After leaving the Joanina, we pass university students who appear to have stepped out of a J. K. Rowling novel, braving the summer heat in their traditional uniform of black vests, blazers and cloaks. Rather than casting spells, they conjure a pained love song from their Portuguese guitarras, which remind me of a flattened version of my father’s bouzouki.

“They are playing traditional Fado,” Ricardo explains. “It comes from the word for fate or destiny.”

I recall the sensation of bliss while basking in the shimmers of gold inside the Joanina, and the romantic notion of destiny somehow seems more plausible in Coimbra. I gush about the experience to Ricardo, praising the shrine to knowledge commissioned by the king.

“King João also built the Mafra Palace you will visit tomorrow,” Ricardo says. “It was built on a promise to God that if his wife gave birth to his first healthy child, he would gift the Franciscan monks with a monastery built within the palace.”

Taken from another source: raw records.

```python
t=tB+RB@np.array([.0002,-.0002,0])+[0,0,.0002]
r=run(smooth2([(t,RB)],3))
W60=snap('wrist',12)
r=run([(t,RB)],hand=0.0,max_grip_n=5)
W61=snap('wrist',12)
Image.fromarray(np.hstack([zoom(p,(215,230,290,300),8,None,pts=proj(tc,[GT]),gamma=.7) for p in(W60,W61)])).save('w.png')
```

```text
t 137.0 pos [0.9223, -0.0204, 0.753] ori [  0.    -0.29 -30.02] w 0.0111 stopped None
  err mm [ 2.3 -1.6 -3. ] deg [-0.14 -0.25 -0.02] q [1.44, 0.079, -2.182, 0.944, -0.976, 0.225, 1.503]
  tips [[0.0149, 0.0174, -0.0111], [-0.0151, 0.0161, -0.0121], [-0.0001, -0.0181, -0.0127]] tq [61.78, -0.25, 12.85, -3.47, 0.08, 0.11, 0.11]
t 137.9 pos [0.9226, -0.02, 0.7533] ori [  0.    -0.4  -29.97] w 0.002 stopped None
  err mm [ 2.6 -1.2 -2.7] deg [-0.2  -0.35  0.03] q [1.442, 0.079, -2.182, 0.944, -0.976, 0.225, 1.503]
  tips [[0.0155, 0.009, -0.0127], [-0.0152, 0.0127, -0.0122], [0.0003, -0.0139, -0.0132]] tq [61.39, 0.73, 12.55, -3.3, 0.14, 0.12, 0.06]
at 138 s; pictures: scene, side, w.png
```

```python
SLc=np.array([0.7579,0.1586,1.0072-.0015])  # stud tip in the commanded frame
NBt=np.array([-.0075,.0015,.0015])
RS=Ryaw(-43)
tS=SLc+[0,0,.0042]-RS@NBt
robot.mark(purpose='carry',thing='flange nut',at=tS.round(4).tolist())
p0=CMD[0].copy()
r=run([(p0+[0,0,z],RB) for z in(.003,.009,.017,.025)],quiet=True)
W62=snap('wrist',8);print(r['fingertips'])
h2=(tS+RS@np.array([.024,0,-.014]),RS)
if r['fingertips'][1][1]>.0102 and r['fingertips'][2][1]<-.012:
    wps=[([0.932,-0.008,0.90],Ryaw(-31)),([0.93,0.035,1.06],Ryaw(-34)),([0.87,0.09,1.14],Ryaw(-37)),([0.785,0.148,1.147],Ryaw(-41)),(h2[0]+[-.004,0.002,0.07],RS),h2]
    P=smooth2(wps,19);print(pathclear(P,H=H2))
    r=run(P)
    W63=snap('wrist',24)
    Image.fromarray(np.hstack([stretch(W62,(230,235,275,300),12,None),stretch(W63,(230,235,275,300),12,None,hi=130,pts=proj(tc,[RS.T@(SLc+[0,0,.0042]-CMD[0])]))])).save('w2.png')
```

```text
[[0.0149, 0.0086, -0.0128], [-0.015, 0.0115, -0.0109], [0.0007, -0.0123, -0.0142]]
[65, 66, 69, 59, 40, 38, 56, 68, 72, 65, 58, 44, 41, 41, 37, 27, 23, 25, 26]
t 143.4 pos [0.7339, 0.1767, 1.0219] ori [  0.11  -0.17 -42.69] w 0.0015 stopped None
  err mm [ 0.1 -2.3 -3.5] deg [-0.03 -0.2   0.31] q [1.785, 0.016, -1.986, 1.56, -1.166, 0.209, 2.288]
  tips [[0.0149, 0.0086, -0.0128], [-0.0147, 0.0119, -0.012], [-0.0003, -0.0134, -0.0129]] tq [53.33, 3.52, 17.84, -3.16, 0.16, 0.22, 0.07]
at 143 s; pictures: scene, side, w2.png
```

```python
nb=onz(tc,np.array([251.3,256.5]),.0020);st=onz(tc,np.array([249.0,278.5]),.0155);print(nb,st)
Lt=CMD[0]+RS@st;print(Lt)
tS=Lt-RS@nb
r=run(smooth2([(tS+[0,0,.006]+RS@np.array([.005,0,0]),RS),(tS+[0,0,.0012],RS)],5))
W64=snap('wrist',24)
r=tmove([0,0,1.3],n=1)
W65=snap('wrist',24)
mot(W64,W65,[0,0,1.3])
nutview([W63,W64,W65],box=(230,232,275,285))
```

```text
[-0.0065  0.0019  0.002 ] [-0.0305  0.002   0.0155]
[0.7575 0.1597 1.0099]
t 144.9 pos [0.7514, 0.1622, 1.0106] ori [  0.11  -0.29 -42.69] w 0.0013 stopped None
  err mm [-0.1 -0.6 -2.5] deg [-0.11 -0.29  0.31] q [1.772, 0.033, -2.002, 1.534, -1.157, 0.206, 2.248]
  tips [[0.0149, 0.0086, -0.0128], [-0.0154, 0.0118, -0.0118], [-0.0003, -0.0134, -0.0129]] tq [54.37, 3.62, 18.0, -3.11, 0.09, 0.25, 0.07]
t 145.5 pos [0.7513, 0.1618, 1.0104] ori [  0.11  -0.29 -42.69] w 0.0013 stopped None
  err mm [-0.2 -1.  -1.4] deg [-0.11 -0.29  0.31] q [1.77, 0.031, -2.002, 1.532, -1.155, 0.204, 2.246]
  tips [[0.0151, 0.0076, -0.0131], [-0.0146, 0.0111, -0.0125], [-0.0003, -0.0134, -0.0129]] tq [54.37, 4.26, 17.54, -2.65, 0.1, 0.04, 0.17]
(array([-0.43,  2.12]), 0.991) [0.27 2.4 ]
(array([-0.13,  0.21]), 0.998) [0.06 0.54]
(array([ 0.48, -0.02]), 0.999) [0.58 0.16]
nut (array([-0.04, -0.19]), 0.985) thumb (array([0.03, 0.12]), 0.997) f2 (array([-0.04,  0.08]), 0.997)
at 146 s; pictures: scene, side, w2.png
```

The following day I complete my trip to Lisbon and farewell Ricardo to take the bus to the Mafra Palace.

Many open doorways align along the lengthy wings of the palace, each offering a glimpse of seemingly endless worlds. The rooms are furnished with various luxuries and one appears to celebrate death and power with an assortment of game mounted on the walls, fashioned into tasteless mirrors and an excessive chandelier. Through the final set of doors the palace’s grand library is revealed.

A patchwork of rose, cream and sky-blue marble stretches across the floor of the expansive library. Unfortunately, a barrier stops visitors from venturing in more than a few paces. The bookshelves are frosted in hues of beige akin to stale icing on a forgotten cake. Although the spines of the books gleam with gold, the library lacks the lustre of the shrine in Coimbra.

Thirsting to immerse myself in the history of the room I ask the attendant why the picture frames above the shelves remain bare. She explains they were to house portraits of great writers, but the library never reached completion.

“The Franciscan monks did not build the library,” she explains. “They were evicted by King João’s son, Joseph, who gifted the entire palace to Portuguese aristocrats.”

I discover it was the aristocrats who built this grand library. They had coated the wooden shelves in a white treatment, ready to be smothered in gold with the aim to literally outshine Biblioteca Joanina. Following the fate of their predecessors, the aristocrats were cast out before the library could receive Midas’s caress.

On my final day in Lisbon, the soft tones of Serge Gainsbourg entice me to the doors of Ler Devagar, a multilevel bookshop with an old newspaper printing press at its heart.

Whizzing and buzzing sounds pique my curiosity, and I ascend the stairs to the platform holding the heavy machinery of the old press. The source of the sounds is not the press itself, rather a miniature diorama showcasing Charlie Chaplin caught in a cacophony of tiny screeching gears and the twinkle of a children’s music box.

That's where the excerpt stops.